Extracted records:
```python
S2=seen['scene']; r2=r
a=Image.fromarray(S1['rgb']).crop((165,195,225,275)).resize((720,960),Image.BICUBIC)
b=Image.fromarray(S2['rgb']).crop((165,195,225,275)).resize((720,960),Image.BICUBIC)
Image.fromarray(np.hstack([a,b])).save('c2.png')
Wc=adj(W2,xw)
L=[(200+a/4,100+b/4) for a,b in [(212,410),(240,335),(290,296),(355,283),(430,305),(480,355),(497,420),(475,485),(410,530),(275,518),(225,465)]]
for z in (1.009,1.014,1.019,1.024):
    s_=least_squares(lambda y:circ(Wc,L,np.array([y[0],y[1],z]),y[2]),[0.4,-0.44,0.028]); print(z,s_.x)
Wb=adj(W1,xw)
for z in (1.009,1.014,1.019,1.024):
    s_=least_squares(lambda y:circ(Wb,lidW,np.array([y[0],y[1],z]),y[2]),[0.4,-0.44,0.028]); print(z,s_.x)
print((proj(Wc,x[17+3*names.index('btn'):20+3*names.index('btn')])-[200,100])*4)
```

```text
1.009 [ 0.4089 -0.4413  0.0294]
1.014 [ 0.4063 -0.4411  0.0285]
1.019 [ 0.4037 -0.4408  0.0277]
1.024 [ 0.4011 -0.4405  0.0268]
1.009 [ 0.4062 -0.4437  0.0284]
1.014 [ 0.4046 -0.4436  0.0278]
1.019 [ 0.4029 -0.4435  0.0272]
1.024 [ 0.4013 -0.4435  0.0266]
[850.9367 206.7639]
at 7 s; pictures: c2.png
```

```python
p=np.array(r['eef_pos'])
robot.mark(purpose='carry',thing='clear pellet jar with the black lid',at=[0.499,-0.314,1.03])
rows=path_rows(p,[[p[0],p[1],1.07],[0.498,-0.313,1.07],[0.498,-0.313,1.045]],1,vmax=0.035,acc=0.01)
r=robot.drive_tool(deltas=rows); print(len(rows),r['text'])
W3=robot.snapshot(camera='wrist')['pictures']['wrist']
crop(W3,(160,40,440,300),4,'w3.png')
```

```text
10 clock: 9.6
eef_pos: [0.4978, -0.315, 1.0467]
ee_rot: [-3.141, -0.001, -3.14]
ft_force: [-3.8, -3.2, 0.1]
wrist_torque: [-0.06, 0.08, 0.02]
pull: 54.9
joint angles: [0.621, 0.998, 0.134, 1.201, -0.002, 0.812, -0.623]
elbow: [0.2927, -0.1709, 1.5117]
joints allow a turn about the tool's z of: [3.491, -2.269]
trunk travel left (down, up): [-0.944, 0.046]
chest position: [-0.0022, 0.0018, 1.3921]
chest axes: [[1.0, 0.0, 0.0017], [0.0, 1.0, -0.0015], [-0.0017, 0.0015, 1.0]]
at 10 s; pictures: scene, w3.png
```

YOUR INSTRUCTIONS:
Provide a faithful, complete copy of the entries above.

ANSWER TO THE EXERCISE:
```python
S2=seen['scene']; r2=r
a=Image.fromarray(S1['rgb']).crop((165,195,225,275)).resize((720,960),Image.BICUBIC)
b=Image.fromarray(S2['rgb']).crop((165,195,225,275)).resize((720,960),Image.BICUBIC)
Image.fromarray(np.hstack([a,b])).save('c2.png')
Wc=adj(W2,xw)
L=[(200+a/4,100+b/4) for a,b in [(212,410),(240,335),(290,296),(355,283),(430,305),(480,355),(497,420),(475,485),(410,530),(275,518),(225,465)]]
for z in (1.009,1.014,1.019,1.024):
    s_=least_squares(lambda y:circ(Wc,L,np.array([y[0],y[1],z]),y[2]),[0.4,-0.44,0.028]); print(z,s_.x)
Wb=adj(W1,xw)
for z in (1.009,1.014,1.019,1.024):
    s_=least_squares(lambda y:circ(Wb,lidW,np.array([y[0],y[1],z]),y[2]),[0.4,-0.44,0.028]); print(z,s_.x)
print((proj(Wc,x[17+3*names.index('btn'):20+3*names.index('btn')])-[200,100])*4)
```

```text
1.009 [ 0.4089 -0.4413  0.0294]
1.014 [ 0.4063 -0.4411  0.0285]
1.019 [ 0.4037 -0.4408  0.0277]
1.024 [ 0.4011 -0.4405  0.0268]
1.009 [ 0.4062 -0.4437  0.0284]
1.014 [ 0.4046 -0.4436  0.0278]
1.019 [ 0.4029 -0.4435  0.0272]
1.024 [ 0.4013 -0.4435  0.0266]
[850.9367 206.7639]
at 7 s; pictures: c2.png
```

```python
p=np.array(r['eef_pos'])
robot.mark(purpose='carry',thing='clear pellet jar with the black lid',at=[0.499,-0.314,1.03])
rows=path_rows(p,[[p[0],p[1],1.07],[0.498,-0.313,1.07],[0.498,-0.313,1.045]],1,vmax=0.035,acc=0.01)
r=robot.drive_tool(deltas=rows); print(len(rows),r['text'])
W3=robot.snapshot(camera='wrist')['pictures']['wrist']
crop(W3,(160,40,440,300),4,'w3.png')
```

```text
10 clock: 9.6
eef_pos: [0.4978, -0.315, 1.0467]
ee_rot: [-3.141, -0.001, -3.14]
ft_force: [-3.8, -3.2, 0.1]
wrist_torque: [-0.06, 0.08, 0.02]
pull: 54.9
joint angles: [0.621, 0.998, 0.134, 1.201, -0.002, 0.812, -0.623]
elbow: [0.2927, -0.1709, 1.5117]
joints allow a turn about the tool's z of: [3.491, -2.269]
trunk travel left (down, up): [-0.944, 0.046]
chest position: [-0.0022, 0.0018, 1.3921]
chest axes: [[1.0, 0.0, 0.0017], [0.0, 1.0, -0.0015], [-0.0017, 0.0015, 1.0]]
at 10 s; pictures: scene, w3.png
```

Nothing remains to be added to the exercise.